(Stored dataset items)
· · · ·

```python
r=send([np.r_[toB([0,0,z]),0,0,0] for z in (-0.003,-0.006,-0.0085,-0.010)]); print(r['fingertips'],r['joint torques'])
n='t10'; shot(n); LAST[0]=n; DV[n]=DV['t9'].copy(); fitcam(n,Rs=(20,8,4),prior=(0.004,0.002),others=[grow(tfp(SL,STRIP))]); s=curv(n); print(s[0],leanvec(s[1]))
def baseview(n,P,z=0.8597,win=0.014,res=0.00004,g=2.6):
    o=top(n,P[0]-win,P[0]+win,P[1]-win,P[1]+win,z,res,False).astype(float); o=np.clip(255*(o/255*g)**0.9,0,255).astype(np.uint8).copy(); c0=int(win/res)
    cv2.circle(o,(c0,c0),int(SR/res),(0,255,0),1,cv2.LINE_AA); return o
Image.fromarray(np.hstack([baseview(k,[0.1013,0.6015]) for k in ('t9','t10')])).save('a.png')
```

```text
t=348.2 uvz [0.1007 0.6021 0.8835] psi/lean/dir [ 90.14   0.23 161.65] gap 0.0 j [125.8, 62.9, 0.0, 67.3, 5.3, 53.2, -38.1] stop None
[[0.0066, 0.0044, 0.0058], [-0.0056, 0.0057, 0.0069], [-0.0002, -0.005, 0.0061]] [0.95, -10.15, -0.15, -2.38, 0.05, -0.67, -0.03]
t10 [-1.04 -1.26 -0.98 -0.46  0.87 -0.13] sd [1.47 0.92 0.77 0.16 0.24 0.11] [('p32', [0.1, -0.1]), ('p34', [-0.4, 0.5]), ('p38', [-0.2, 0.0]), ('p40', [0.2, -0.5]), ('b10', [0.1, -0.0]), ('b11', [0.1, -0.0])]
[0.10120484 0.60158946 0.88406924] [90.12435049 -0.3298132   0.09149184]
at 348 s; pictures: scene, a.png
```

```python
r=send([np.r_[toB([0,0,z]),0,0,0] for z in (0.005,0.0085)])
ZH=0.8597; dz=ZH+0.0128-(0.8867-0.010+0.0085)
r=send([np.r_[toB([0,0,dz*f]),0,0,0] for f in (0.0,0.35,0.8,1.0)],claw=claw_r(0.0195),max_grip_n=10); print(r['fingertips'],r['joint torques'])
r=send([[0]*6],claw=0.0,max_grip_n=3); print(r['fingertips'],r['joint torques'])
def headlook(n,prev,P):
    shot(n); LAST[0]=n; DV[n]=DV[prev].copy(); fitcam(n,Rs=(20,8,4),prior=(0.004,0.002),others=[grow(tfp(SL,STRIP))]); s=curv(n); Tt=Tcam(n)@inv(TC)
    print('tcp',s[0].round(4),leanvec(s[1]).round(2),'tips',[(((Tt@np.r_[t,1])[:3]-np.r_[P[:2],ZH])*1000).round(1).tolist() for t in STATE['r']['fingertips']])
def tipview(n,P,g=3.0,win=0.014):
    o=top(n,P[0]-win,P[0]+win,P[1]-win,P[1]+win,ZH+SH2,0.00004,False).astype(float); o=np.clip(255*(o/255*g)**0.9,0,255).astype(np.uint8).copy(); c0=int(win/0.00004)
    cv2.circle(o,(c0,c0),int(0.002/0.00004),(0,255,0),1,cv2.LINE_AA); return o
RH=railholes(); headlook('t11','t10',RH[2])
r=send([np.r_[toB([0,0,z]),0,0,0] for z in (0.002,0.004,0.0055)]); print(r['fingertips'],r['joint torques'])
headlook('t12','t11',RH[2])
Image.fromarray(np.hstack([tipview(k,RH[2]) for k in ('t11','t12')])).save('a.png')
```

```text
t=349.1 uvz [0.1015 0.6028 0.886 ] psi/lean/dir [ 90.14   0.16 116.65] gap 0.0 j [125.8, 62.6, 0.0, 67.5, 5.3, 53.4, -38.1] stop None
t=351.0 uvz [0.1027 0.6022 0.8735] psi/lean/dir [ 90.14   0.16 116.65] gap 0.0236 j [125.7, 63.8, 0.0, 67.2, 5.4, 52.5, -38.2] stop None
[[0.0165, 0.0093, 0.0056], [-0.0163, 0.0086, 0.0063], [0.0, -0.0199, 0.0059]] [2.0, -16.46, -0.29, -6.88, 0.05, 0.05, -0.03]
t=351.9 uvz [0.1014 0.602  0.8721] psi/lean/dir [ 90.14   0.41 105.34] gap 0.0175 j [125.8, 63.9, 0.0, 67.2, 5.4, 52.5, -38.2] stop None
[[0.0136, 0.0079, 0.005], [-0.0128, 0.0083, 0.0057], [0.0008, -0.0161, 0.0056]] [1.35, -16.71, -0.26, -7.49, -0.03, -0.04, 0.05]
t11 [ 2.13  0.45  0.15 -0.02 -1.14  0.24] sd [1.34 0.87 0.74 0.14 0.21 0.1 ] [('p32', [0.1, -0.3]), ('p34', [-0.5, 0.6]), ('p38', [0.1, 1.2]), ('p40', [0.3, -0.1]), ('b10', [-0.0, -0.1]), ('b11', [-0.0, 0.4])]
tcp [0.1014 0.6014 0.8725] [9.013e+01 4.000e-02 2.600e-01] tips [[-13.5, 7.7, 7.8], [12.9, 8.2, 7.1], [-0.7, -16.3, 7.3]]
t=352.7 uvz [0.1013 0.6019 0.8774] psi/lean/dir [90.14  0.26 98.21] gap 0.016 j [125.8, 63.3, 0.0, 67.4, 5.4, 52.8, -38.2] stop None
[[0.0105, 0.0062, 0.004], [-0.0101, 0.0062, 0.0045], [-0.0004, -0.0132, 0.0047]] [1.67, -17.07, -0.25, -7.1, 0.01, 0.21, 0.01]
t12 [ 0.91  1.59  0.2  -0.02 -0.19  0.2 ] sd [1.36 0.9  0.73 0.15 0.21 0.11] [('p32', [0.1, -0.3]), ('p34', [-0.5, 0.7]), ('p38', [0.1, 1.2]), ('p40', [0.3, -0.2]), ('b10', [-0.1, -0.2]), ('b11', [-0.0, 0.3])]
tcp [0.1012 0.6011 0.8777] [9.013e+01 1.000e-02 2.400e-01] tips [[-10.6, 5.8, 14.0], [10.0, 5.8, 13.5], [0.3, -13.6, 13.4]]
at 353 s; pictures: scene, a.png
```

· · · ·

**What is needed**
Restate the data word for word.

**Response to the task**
```python
r=send([np.r_[toB([0,0,z]),0,0,0] for z in (-0.003,-0.006,-0.0085,-0.010)]); print(r['fingertips'],r['joint torques'])
n='t10'; shot(n); LAST[0]=n; DV[n]=DV['t9'].copy(); fitcam(n,Rs=(20,8,4),prior=(0.004,0.002),others=[grow(tfp(SL,STRIP))]); s=curv(n); print(s[0],leanvec(s[1]))
def baseview(n,P,z=0.8597,win=0.014,res=0.00004,g=2.6):
    o=top(n,P[0]-win,P[0]+win,P[1]-win,P[1]+win,z,res,False).astype(float); o=np.clip(255*(o/255*g)**0.9,0,255).astype(np.uint8).copy(); c0=int(win/res)
    cv2.circle(o,(c0,c0),int(SR/res),(0,255,0),1,cv2.LINE_AA); return o
Image.fromarray(np.hstack([baseview(k,[0.1013,0.6015]) for k in ('t9','t10')])).save('a.png')
```

```text
t=348.2 uvz [0.1007 0.6021 0.8835] psi/lean/dir [ 90.14   0.23 161.65] gap 0.0 j [125.8, 62.9, 0.0, 67.3, 5.3, 53.2, -38.1] stop None
[[0.0066, 0.0044, 0.0058], [-0.0056, 0.0057, 0.0069], [-0.0002, -0.005, 0.0061]] [0.95, -10.15, -0.15, -2.38, 0.05, -0.67, -0.03]
t10 [-1.04 -1.26 -0.98 -0.46  0.87 -0.13] sd [1.47 0.92 0.77 0.16 0.24 0.11] [('p32', [0.1, -0.1]), ('p34', [-0.4, 0.5]), ('p38', [-0.2, 0.0]), ('p40', [0.2, -0.5]), ('b10', [0.1, -0.0]), ('b11', [0.1, -0.0])]
[0.10120484 0.60158946 0.88406924] [90.12435049 -0.3298132   0.09149184]
at 348 s; pictures: scene, a.png
```

```python
r=send([np.r_[toB([0,0,z]),0,0,0] for z in (0.005,0.0085)])
ZH=0.8597; dz=ZH+0.0128-(0.8867-0.010+0.0085)
r=send([np.r_[toB([0,0,dz*f]),0,0,0] for f in (0.0,0.35,0.8,1.0)],claw=claw_r(0.0195),max_grip_n=10); print(r['fingertips'],r['joint torques'])
r=send([[0]*6],claw=0.0,max_grip_n=3); print(r['fingertips'],r['joint torques'])
def headlook(n,prev,P):
    shot(n); LAST[0]=n; DV[n]=DV[prev].copy(); fitcam(n,Rs=(20,8,4),prior=(0.004,0.002),others=[grow(tfp(SL,STRIP))]); s=curv(n); Tt=Tcam(n)@inv(TC)
    print('tcp',s[0].round(4),leanvec(s[1]).round(2),'tips',[(((Tt@np.r_[t,1])[:3]-np.r_[P[:2],ZH])*1000).round(1).tolist() for t in STATE['r']['fingertips']])
def tipview(n,P,g=3.0,win=0.014):
    o=top(n,P[0]-win,P[0]+win,P[1]-win,P[1]+win,ZH+SH2,0.00004,False).astype(float); o=np.clip(255*(o/255*g)**0.9,0,255).astype(np.uint8).copy(); c0=int(win/0.00004)
    cv2.circle(o,(c0,c0),int(0.002/0.00004),(0,255,0),1,cv2.LINE_AA); return o
RH=railholes(); headlook('t11','t10',RH[2])
r=send([np.r_[toB([0,0,z]),0,0,0] for z in (0.002,0.004,0.0055)]); print(r['fingertips'],r['joint torques'])
headlook('t12','t11',RH[2])
Image.fromarray(np.hstack([tipview(k,RH[2]) for k in ('t11','t12')])).save('a.png')
```

```text
t=349.1 uvz [0.1015 0.6028 0.886 ] psi/lean/dir [ 90.14   0.16 116.65] gap 0.0 j [125.8, 62.6, 0.0, 67.5, 5.3, 53.4, -38.1] stop None
t=351.0 uvz [0.1027 0.6022 0.8735] psi/lean/dir [ 90.14   0.16 116.65] gap 0.0236 j [125.7, 63.8, 0.0, 67.2, 5.4, 52.5, -38.2] stop None
[[0.0165, 0.0093, 0.0056], [-0.0163, 0.0086, 0.0063], [0.0, -0.0199, 0.0059]] [2.0, -16.46, -0.29, -6.88, 0.05, 0.05, -0.03]
t=351.9 uvz [0.1014 0.602  0.8721] psi/lean/dir [ 90.14   0.41 105.34] gap 0.0175 j [125.8, 63.9, 0.0, 67.2, 5.4, 52.5, -38.2] stop None
[[0.0136, 0.0079, 0.005], [-0.0128, 0.0083, 0.0057], [0.0008, -0.0161, 0.0056]] [1.35, -16.71, -0.26, -7.49, -0.03, -0.04, 0.05]
t11 [ 2.13  0.45  0.15 -0.02 -1.14  0.24] sd [1.34 0.87 0.74 0.14 0.21 0.1 ] [('p32', [0.1, -0.3]), ('p34', [-0.5, 0.6]), ('p38', [0.1, 1.2]), ('p40', [0.3, -0.1]), ('b10', [-0.0, -0.1]), ('b11', [-0.0, 0.4])]
tcp [0.1014 0.6014 0.8725] [9.013e+01 4.000e-02 2.600e-01] tips [[-13.5, 7.7, 7.8], [12.9, 8.2, 7.1], [-0.7, -16.3, 7.3]]
t=352.7 uvz [0.1013 0.6019 0.8774] psi/lean/dir [90.14  0.26 98.21] gap 0.016 j [125.8, 63.3, 0.0, 67.4, 5.4, 52.8, -38.2] stop None
[[0.0105, 0.0062, 0.004], [-0.0101, 0.0062, 0.0045], [-0.0004, -0.0132, 0.0047]] [1.67, -17.07, -0.25, -7.1, 0.01, 0.21, 0.01]
t12 [ 0.91  1.59  0.2  -0.02 -0.19  0.2 ] sd [1.36 0.9  0.73 0.15 0.21 0.11] [('p32', [0.1, -0.3]), ('p34', [-0.5, 0.7]), ('p38', [0.1, 1.2]), ('p40', [0.3, -0.2]), ('b10', [-0.1, -0.2]), ('b11', [-0.0, 0.3])]
tcp [0.1012 0.6011 0.8777] [9.013e+01 1.000e-02 2.400e-01] tips [[-10.6, 5.8, 14.0], [10.0, 5.8, 13.5], [0.3, -13.6, 13.4]]
at 353 s; pictures: scene, a.png
```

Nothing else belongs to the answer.